Первым делом Борис Николаевич поехал в США, где Буш-старший приветствовал его как «первого демократически избранного лидера за всю... тысячелетнюю историю России». Вернувшись домой, Ельцин на церемонии своей президентской присяги тоже говорил о «тысячелетней истории России», а закончил свою речь обещанием: «Великая Россия поднимется с колен».
Показателен эпизод, не ставший в 1991 году достоянием гласности. «18 июля Ельцин приехал в штаб-квартиру КГБ на Лубянку» вместе с Хасбулатовым, Бурбулисом и Шахраем. Выступив перед высшими чинами госбезопасности, он подчеркнул необходимость их работы в России — в частности, для «содействия» экономическим реформам, «предотвращения и нейтрализации социальных и национальных конфликтов» — и высказался против кадровой чистки в ведомстве. Ельцинское окружение опасалось уличных беспорядков в связи с грядущим взлетом цен и переходом к рынку, заручаясь поддержкой силовиков. (Заметим: дело было еще в ту пору, когда Ельцина считали оппозиционером, находящимся под угрозой страшной кремлевской тирании... Не пройдет и полугода, как в ноябре Ельцин с подачи Руцкого впервые попытается применить силу в Чечне. Тогда его попытку успеют пресечь Горбачев, еще не ушедший в отставку, и еще не разогнанный Верховный Совет.)
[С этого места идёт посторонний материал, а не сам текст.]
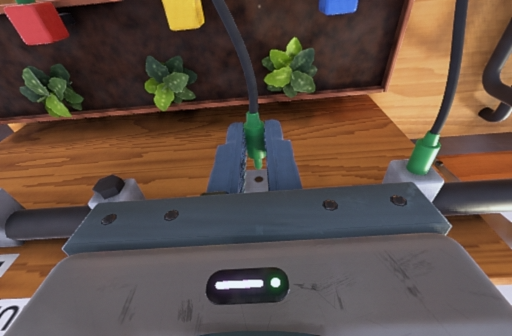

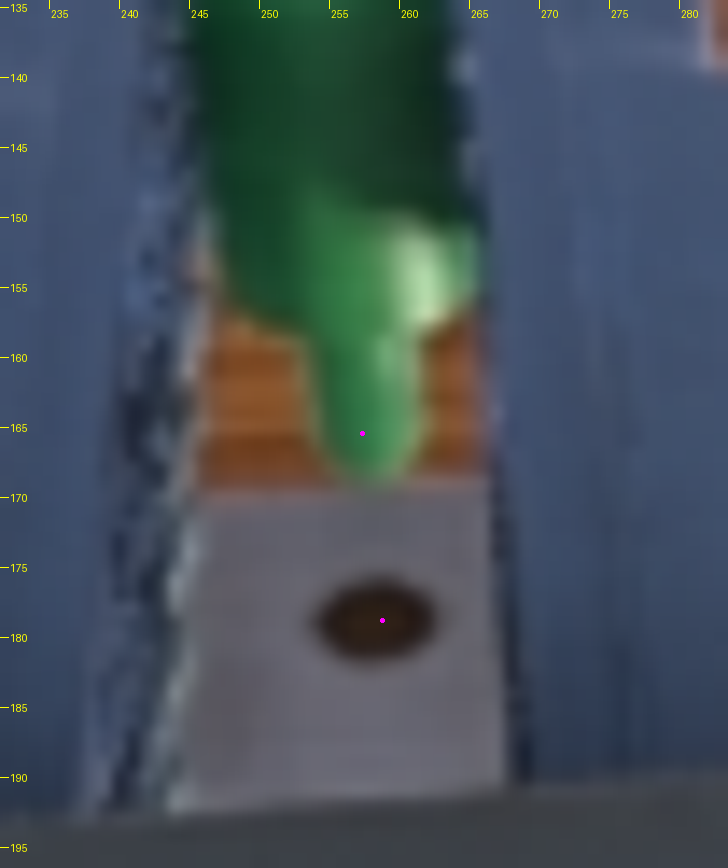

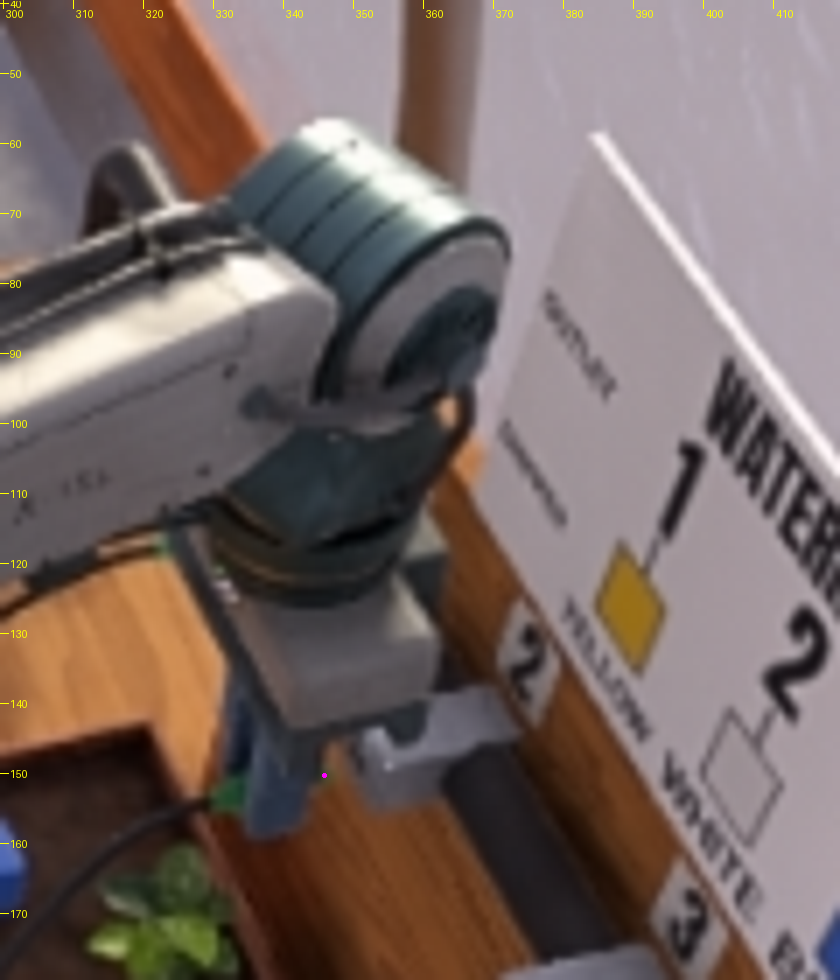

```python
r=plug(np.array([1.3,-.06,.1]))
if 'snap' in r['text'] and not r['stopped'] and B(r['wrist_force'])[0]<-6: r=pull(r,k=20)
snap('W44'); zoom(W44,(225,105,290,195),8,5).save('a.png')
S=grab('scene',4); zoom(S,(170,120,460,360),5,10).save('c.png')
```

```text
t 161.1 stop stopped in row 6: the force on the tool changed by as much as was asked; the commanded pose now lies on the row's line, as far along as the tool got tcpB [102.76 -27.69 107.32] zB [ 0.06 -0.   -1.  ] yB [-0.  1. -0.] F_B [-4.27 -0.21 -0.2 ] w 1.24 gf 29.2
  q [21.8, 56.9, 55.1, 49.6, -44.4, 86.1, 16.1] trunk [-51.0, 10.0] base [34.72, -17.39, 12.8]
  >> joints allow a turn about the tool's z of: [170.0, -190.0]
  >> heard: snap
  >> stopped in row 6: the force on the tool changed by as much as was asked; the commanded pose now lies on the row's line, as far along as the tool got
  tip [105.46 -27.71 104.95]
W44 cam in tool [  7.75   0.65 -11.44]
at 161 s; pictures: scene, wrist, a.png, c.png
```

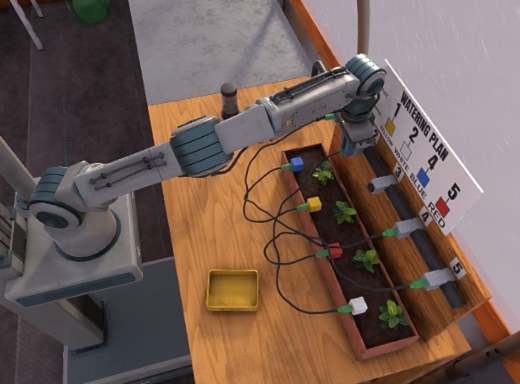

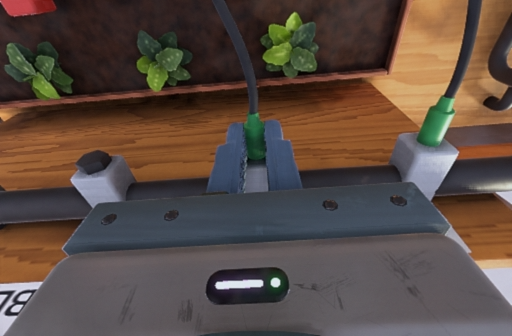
Владислав Зубок не лишен дидактизма. Завершая книгу, он сетует, что Горбачев «не учел опыт великих российских реформаторов прошлого, таких как Александр II, Сергей Витте и Петр Столыпин». Тут возникает впечатление, что для автора «Коллапса» история разрезана на отдельные статичные кадры. Ведь стоит лишь вспомнить, что произошло через несколько лет после столыпинских реформ, чтобы убедиться в конечной бесперспективности попыток изменять общество, делая основную ставку на силу.
Впрочем, сама книга совсем не грешит статичностью картины и наполнена драматизмом.